The intention was to nurture conversation that informs our own lives.
From the big, wide world into your own backyards. I love that.
Yes. We wanted to bring a wide variety of women together. None of us knew each other before the first meeting. A notice was put up in a local community center and posted on NextDoor, an online neighborhood bulletin. It worked!
Books as the great connection. I love that too.
Yes. It works. This has promoted frank conversations about different life experiences and perceptions. Our greatest similarity is our love or reading—
Wonderful!
—and our availability to meet monthly on Wednesday mornings!
Ha! Important criteria! Can you tell us about the sorts of books you read?
Our selections include novels, historical fiction, non-fiction, biographies, and memoirs, and they range in setting from Myanmar, Russia, Germany, Mexico, and the United States to Hong Kong, India, Egypt North Korea, Kenya, and France. Each year we strive to read from countries we have yet to explore. The resulting lively conversations, led by a facilitator and guided by questions as well as researched
information on the author and setting, enlarge our understanding of the world—
Wonderful! Can you give us a couple of your favorites?
In 2019, memorable new reads include The Blackhouse, Lewis Trilogy #1 by Peter May. Set in the outer Hebrides of Scotland, this novel stimulated research into life on these islands, and its unique culture, history, and the rituals of the people there. We don’t often read a mystery, but this was an exception that even non-mystery readers appreciated. One member had photographs of a trip to many of the locations named in the book.

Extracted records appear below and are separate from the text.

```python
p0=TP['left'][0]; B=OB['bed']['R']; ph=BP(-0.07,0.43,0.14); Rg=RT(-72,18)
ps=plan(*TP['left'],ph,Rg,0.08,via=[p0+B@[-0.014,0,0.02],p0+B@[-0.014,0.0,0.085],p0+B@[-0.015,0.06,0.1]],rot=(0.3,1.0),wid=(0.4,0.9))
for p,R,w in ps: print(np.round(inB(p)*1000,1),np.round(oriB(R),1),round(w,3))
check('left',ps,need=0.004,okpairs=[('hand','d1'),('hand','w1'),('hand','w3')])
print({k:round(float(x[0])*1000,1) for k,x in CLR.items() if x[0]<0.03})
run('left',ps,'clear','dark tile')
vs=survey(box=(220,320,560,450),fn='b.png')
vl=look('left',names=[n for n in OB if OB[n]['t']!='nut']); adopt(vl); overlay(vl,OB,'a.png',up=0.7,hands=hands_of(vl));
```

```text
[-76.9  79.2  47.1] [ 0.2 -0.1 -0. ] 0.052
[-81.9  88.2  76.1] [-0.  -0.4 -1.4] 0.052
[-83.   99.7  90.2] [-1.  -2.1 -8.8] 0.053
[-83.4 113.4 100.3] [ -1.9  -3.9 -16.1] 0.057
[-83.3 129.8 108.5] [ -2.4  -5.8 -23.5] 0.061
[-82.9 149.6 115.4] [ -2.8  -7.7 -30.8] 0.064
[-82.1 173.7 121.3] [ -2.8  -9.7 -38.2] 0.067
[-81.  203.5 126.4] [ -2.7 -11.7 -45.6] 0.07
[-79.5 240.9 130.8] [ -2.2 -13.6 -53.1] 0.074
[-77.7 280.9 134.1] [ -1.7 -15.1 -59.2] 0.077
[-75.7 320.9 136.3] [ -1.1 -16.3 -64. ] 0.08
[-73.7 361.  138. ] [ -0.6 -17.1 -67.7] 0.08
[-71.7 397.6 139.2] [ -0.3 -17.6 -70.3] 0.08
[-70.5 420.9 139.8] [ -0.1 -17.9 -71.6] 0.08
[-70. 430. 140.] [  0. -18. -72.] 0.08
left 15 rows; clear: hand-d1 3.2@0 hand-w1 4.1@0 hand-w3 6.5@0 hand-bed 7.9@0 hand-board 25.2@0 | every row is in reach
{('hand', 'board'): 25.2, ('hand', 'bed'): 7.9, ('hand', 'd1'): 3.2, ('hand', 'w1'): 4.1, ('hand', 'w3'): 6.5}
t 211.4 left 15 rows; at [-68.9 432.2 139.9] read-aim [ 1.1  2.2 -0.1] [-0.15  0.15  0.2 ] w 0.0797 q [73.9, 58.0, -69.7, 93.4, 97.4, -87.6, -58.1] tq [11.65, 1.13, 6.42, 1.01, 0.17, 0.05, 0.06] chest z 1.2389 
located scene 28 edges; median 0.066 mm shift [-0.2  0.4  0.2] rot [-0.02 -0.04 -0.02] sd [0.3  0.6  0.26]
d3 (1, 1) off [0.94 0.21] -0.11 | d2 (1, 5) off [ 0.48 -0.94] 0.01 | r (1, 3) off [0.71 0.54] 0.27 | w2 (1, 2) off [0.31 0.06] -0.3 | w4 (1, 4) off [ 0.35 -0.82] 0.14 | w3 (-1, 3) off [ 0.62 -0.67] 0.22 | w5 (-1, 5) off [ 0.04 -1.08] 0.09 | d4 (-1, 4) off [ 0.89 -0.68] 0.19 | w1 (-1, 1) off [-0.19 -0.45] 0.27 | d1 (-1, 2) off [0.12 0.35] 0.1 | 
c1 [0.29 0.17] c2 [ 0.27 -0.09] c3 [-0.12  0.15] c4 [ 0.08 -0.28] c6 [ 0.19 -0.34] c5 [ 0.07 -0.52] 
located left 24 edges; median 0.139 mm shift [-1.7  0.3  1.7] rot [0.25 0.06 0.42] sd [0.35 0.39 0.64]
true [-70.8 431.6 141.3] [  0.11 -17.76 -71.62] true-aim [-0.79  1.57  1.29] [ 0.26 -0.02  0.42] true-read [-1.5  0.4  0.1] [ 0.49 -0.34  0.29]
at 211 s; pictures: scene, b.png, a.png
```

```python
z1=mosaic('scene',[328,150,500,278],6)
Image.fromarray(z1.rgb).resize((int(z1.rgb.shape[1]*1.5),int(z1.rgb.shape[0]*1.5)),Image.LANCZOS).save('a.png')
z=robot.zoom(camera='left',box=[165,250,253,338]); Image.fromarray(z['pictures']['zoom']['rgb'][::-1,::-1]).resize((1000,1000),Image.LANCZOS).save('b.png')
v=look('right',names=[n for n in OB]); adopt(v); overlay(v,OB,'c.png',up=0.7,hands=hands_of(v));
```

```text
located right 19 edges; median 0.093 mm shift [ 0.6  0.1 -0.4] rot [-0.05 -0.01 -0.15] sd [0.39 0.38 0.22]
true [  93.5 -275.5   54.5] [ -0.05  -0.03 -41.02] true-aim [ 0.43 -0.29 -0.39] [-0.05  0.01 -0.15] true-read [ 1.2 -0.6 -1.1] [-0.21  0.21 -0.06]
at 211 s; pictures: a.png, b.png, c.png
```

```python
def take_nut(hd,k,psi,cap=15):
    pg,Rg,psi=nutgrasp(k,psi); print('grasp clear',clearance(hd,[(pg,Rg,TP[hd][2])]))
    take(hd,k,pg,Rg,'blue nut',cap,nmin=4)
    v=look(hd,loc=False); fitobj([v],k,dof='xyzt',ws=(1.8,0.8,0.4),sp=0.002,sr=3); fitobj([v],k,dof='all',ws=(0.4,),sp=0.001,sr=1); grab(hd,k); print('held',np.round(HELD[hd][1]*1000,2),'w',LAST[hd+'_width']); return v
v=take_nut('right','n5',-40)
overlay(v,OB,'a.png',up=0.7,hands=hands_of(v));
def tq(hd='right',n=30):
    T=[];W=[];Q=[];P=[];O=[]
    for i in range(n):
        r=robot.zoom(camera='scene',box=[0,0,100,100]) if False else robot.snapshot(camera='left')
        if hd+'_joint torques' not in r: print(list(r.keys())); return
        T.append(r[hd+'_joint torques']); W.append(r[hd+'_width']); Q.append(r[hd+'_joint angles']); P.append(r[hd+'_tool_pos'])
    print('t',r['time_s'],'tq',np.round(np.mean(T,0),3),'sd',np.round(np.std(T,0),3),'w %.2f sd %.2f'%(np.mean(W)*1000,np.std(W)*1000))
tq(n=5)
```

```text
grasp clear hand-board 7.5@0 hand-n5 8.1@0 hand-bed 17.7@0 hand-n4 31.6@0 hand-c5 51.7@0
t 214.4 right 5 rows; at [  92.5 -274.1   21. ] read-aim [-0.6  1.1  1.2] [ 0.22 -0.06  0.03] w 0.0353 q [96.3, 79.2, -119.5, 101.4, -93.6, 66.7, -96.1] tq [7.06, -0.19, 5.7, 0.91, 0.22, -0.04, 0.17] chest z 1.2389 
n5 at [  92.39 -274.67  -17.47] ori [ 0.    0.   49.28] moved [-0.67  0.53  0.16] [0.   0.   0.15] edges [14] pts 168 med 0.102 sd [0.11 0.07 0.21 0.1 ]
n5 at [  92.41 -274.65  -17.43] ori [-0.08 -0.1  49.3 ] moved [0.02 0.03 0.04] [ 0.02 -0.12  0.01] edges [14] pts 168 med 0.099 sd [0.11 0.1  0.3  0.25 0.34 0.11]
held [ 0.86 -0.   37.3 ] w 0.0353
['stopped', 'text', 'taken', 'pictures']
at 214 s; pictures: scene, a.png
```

Another memorable read was The Tea Girl of Hummingbird Lane. Members went all out to research the mountain of China where the pu’er tea trees grow and the Akha people who make their livelihood from the trees. The customs and beliefs challenged us to re-examine taboos in our own culture. Lastly, everyone brought different pu’er teas to sample which enhanced our appreciation of the Akha people and the tea they produce.
You all dig deep, don’t you?
Yes! Again, we are most interested in both the commonalities and differences of the human experience.
This focus sounds like the perfect way to tap into empathy.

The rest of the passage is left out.